Бывший слушатель Сен-Клу вспоминает о своих преподавателях философии: «Мы посещали лекции двух преподавателей, которые оба читали философию в Школе; оба были евреи, но предельно несхожие. Добросовестнейшего Дрейфуса-Лефуайе всегда можно было найти на месте; его чрезвычайно полный, даже исчерпывающий, курс, не содержавший ни вопросов, ни сюрпризов, оставлял нас равнодушными. В лекциях же тонкого и проницательного Раймона Арона, в которых он, далеко выходя за рамки программы, сообщал нам свои размышления о философах истории — начиная с Макиавелли, переходя к Гоббсу и кончая Сорелем и Парето — было что-то провоцирующее; они производили яркое впечатление. Идеалистическому оптимизму Арон противопоставлял практику политиков, либо замаскированную речами, либо откровенную, — Realpolitik, ту, которую проводил Бисмарк, ту, которую вдохновлял Гитлер. Раймон Арон недавно провел в Германии несколько лет и мог наблюдать подъем нацизма, который был ему несомненно отвратителен, но вместе с тем гипнотизировал его. Прежде Арон был социалистом и глубоко изучал Маркса, в котором ценил строгого критика экономической науки, отвергая Маркса-пророка, его манихейство, чреватое не подлежащими обжалованию приговорами. Во имя трезвости и реализма Арон наносил смертельный удар по иллюзиям. Я не хотел отказываться от моей веры, но признавал значимость его взглядов. В то время как нам так горячо хотелось продолжать жить в девятнадцатом веке, хотелось, чтобы свет рассеял тучи, строгая логика Раймона Арона устраняла эти мифы, и все мы оказывались голыми и безоружными на краю пропасти. Мы чуть ли не сердились на него, как будто это он подвел нас к опасной черте. И в самом деле, в нем было что-то пугающее, когда он говорил о нацистской опасности и угрозе войны, исходящей от нацизма, и одновременно что-то демобилизующее, когда он показывал всю бесперспективность революционного кредо. <…>»

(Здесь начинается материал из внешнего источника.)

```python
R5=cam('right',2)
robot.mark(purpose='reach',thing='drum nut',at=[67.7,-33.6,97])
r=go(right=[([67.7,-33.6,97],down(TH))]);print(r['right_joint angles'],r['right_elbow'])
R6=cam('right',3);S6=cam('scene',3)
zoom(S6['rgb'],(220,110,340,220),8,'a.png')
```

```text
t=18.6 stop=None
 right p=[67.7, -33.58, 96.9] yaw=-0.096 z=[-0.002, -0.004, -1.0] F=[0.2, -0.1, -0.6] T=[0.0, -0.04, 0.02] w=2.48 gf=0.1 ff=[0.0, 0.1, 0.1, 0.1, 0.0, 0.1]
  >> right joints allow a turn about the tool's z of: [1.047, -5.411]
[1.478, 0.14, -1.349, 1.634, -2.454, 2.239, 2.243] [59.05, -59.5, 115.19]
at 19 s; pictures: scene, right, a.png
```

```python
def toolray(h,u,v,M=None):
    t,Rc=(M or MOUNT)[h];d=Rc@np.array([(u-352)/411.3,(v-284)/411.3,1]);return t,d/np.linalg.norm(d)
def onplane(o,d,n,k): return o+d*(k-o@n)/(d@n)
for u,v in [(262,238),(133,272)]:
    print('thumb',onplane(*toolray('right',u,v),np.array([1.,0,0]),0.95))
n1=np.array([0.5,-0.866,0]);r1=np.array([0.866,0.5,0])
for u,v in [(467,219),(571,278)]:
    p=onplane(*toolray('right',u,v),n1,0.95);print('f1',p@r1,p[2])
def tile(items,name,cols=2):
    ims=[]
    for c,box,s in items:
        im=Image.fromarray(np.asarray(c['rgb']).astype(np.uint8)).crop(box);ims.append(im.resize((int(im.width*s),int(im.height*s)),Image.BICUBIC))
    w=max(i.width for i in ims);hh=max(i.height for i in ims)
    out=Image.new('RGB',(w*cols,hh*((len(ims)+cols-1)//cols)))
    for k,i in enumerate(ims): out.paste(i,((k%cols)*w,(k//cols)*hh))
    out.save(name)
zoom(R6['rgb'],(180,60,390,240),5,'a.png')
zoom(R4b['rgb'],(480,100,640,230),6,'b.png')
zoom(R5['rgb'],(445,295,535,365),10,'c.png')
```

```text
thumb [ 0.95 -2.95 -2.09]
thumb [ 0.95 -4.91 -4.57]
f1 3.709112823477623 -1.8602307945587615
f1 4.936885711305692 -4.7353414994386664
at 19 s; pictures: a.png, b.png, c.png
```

Пугающим был не я; таким представал передо мной мир между 1935 и 1939 годами, и таким он действительно был — мы теперь знаем это. «Ледяным» я не был никогда, но часто создавал о себе такое впечатление. Почему? Было ли это целомудрие? Или отказ смешивать разные жанры? Или следование Спинозе: «Не высмеивать человеческие поступки, не сожалеть о них и не проклинать, но понимать их?» Было понемногу от всего этого и еще — нечто более таинственное. В моих высказываниях 30-х годов, когда я был молод, сквозила, возможно, некая интеллектуальная радость, сознание того, что я раздвинул облака и приблизился к истине. Если бы ностальгия по верованиям, которые я сокрушал, пробилась сквозь мои отрицания, то, быть может, в моем голосе ощущался бы не лед анализа, а жар бунта, пусть тщетного, — бунта сознания против действительности.
Когда я написал «Алжирскую трагедию», Франсуа Мориак не замедлил употребить тот же эпитет, что и мой слушатель из Школы Сен-Клу. Почему? Ведь тогда требовалось сделать выбор между войной и миром, между сохранением французского суверенитета и правом алжирцев на независимость; эту дилемму следовало поставить беспощадно. Анализ не был ни горячим, ни холодным, он был либо верным, либо неверным. Будем справедливы: как-то в другой раз Франсуа Мориак сердечно поблагодарил меня письмом за лекцию, прочитанную нескольким сотням студентов-католиков. Я произвел на Франсуа Мориака благоприятное впечатление, и, выступая с телеэкрана, он противопоставлял меня В. Набокову, чтобы жестоко разбранить последнего.
Остается гораздо более серьезный упрек: мое демобилизующее влияние. Было ли во мне это демобилизующее свойство на протяжении всей моей жизни? Видимо, нет, поскольку я не посвятил себя исключительно строгой науке. Возможно, я сыграл демобилизующую роль между 1935 и 1939 годами для моих слушателей Школы Сен-Клу [289]. Но была ли какая-нибудь возможность избежать этого? Фоконне оставлял мне альтернативу: «отчаявшийся или одержимый»; слушатель, приславший мне свои воспоминания, вместе со своими товарищами находил во мне что-то пугающее. Я расшатывал уверенность в окружающем мире, показывал, насколько близка от нас смертельная опасность. Я защищал дело демократии, которая, даже одряхлев, остается лучше тоталитарных режимов. «Мы боремся за „Пари-суар“ против „Фёлькишер беобахтер“», — сказал однажды в гостях у Леона Брюнсвика Жан Кавайес, один из самых чистых героев Сопротивления, — сказал не в приступе отчаяния, а насмешливо. Я не открывал моим слушателям путь революционного спасения — был ли я неправ, когда это спасение звалось Сталиным?